Dieser wird am 4. Juni im Rahmen des nationalen Hitzeaktionstages als Bundesempfehlung vom Bundesgesundheitsministerium vorgestellt. Beteiligt an der Erstellung des Musterhitzeschutzplans waren auch Sportler, Trainer und ärztliches Personal.
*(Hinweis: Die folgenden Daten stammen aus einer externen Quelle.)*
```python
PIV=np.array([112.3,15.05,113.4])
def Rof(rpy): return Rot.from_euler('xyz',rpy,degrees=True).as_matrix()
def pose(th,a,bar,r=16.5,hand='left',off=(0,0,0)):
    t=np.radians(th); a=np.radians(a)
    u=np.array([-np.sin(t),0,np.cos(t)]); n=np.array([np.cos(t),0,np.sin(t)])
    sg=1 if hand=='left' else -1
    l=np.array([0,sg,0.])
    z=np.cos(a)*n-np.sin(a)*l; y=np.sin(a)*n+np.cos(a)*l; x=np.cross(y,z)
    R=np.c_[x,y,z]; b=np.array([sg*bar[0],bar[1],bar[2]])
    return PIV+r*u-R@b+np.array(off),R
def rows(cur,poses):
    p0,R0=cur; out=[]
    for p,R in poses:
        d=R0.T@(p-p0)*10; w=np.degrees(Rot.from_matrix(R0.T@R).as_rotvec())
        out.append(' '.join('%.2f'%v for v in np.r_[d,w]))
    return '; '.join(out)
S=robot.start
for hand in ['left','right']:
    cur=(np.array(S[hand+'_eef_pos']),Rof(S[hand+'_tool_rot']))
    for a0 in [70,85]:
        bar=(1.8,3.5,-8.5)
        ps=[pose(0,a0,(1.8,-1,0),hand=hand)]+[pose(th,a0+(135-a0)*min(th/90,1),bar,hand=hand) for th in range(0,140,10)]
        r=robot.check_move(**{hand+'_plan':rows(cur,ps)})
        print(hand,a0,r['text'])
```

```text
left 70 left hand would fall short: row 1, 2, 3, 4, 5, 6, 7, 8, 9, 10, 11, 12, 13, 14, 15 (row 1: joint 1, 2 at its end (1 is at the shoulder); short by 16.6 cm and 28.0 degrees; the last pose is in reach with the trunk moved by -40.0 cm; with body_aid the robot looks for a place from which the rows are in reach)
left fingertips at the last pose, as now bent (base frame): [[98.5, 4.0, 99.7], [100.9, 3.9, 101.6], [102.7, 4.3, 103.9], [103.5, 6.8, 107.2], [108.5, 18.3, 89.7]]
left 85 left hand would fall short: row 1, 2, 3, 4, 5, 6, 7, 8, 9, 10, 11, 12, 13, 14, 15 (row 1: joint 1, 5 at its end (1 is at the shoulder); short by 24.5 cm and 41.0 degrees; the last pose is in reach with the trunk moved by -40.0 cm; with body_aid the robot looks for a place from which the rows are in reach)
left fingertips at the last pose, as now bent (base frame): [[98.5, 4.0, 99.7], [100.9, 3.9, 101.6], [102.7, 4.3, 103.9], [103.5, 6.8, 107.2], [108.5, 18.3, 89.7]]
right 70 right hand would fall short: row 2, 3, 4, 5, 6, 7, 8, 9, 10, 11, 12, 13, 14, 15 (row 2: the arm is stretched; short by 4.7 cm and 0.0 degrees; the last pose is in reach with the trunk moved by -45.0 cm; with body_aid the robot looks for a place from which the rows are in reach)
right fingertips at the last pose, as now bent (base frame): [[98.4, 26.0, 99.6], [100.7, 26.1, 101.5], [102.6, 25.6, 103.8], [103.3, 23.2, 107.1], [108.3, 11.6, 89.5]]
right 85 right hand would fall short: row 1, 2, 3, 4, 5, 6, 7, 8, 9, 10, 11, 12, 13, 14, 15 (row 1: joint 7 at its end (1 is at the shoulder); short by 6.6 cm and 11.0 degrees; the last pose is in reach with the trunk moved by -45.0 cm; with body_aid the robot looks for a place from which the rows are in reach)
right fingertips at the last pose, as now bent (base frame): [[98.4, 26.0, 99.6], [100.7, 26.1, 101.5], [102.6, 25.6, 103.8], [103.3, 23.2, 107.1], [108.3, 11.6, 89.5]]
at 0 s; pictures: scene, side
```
Im Interview mit dieser Redaktion berichtet der Wissenschaftler, was es mit der Bundesempfehlung auf sich hat und welche Handreichung er bietet.
Herr Schneider, wie wichtig ist es, dass sich der organisierte Sport darüber Gedanken macht, welche Auswirkungen Hitze auf die Sportler hat?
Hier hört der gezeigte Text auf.